Que el mundo va a peor ya no es sólo una manía de los desencantados más veteranos, qué va, sino que cada día nos topamos con evidencias que demuestran empíricamente cómo vamos a menos. Si no, a ver cómo se explica esa depauperación que ha sufrido ‘El Pequeño Nicolás’, que ha pasado de ser el entrañable personaje de Goscinny a un insignificante villano de tercera división, un ‘wannabe’ del trapicheo ibérico, aspirante a figurón con carné de la gaviota al que de pronto se le ha acortado el aterrizaje. Claro que siempre será mejor entretenerse con bagatelas que afrontar la realidad del país, que está la cosa para ponerse a llorar por las esquinas de la política o para coger un avión hacia cualquier lugar, siempre que no sea desde algún aeropuerto de esos que sólo sirven como ruta del colesterol.
Y es nuestra cultura, la de la siesta y demás tópicos patrios, se está quedando en nada… Ya no sirve ni aquello de ‘pasar más hambre que un maestro escuela’, y no precisamente porque los gobernantes hayan decidido por fin dignificar salarialmente la profesión más altruista que existe, sino porque con el cuento de los recortes, las congelaciones y demás zarandajas, más que tasas de reposición parece que los gobernantes se empeñen en que los docentes acaben de reponedores de cualquier gran superficie.

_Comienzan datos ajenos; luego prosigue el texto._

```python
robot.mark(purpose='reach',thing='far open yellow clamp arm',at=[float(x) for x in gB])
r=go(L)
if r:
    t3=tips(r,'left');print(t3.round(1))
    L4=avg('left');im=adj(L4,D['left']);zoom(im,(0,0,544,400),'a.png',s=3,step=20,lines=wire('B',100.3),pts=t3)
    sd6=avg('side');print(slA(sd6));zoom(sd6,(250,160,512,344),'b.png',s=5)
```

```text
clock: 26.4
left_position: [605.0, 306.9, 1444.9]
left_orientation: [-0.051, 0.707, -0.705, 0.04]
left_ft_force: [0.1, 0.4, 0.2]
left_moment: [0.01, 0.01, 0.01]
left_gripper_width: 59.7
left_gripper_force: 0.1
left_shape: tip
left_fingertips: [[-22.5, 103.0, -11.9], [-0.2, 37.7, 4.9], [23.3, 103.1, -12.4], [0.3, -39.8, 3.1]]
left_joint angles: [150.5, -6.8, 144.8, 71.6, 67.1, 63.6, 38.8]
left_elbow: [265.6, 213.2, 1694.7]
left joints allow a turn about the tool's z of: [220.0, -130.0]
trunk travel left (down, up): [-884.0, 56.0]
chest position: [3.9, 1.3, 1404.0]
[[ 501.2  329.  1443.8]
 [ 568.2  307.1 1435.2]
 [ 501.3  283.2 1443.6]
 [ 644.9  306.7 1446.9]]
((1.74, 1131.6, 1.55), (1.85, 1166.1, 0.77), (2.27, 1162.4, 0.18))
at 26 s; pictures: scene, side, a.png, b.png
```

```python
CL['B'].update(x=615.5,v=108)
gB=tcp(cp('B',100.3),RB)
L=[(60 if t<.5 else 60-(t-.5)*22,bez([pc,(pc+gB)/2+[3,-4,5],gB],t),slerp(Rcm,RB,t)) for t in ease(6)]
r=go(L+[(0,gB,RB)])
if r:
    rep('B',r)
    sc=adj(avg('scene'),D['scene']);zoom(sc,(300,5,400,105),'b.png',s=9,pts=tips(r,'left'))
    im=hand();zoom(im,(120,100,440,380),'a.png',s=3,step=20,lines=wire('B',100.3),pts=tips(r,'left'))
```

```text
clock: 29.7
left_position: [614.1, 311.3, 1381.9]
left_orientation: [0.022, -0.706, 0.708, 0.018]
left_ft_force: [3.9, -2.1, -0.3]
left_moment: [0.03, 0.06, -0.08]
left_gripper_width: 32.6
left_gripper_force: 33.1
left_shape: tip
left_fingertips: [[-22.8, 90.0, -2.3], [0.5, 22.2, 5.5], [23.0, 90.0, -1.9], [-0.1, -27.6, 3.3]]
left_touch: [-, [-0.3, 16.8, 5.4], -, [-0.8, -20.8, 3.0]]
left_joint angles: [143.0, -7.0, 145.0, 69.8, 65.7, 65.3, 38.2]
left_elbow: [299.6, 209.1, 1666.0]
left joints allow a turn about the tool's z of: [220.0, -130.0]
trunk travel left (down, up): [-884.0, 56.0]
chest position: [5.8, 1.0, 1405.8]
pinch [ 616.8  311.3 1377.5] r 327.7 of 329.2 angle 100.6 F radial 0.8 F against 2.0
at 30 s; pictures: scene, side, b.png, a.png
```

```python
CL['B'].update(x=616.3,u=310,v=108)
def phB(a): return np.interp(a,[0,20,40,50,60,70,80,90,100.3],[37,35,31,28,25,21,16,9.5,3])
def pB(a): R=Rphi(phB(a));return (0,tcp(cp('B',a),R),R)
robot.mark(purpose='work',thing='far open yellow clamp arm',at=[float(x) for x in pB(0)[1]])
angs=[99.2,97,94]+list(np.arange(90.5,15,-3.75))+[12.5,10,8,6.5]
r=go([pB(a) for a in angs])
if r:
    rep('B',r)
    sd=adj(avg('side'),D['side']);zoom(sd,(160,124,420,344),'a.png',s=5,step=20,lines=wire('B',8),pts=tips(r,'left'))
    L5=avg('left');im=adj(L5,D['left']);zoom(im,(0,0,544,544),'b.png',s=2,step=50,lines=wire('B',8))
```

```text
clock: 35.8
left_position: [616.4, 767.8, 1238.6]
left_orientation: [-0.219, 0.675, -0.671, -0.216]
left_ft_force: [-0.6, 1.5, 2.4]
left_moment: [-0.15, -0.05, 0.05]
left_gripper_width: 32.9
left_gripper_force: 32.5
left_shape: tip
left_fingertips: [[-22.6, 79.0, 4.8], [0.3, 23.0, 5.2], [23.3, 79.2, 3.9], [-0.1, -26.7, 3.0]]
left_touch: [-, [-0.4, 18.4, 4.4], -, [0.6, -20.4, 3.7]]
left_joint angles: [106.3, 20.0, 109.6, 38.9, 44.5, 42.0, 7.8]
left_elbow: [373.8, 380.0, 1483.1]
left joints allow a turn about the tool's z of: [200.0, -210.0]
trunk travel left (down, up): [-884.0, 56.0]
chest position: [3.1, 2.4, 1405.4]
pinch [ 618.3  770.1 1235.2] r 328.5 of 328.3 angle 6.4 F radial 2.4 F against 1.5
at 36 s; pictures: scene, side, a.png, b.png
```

Como si de una venganza por la marea de protestas se tratase, la escabechina entre el profesorado pronto va a alcanzar niveles de las purgas de posguerra.
Y es que, como cantaba Molina, el futuro es muy oscuro, sobre todo en la función pública. Con excepción de cuatro afortunados, la última década tal vez sea el final de un oficio tradicional, de servicio a los demás, pero que también supone una de las pocas formas de independencia en este mundo neoconservador. Claro que no falta quien aspira a una plaza de funcionario soñando con un empleo fijo y seguro –aunque pronto descubrirá que se parece mucho al tesoro de Sierra Madre: no es oro lo que brilla, sino pirita–; sin embargo, para otros significa un modo ético de entender el trabajo y las relaciones laborales, sin amos ni plusvalías. Un pequeño paraíso de equidad en pleno infierno tardocapitalista. Otra manera de hacer las cosas, sin renunciar a estar en el mundo.
Pero parece que esa reliquia del pasado, esa vía alternativa de trabajar para todos, molesta a los gobiernos, con independencia de su signo. ¿Para qué mantener esa refinada fórmula de selección natural que son las oposiciones, si es mucho más práctico utilizar el dedo para favorecer a amigos y correligionarios? A fuerza de no convocarlas, hasta el término ‘oposición’ va a perder acepciones, para quedarse tan sólo en aquella actitud corrosiva de Groucho Marx: «sea lo que sea, estoy en contra».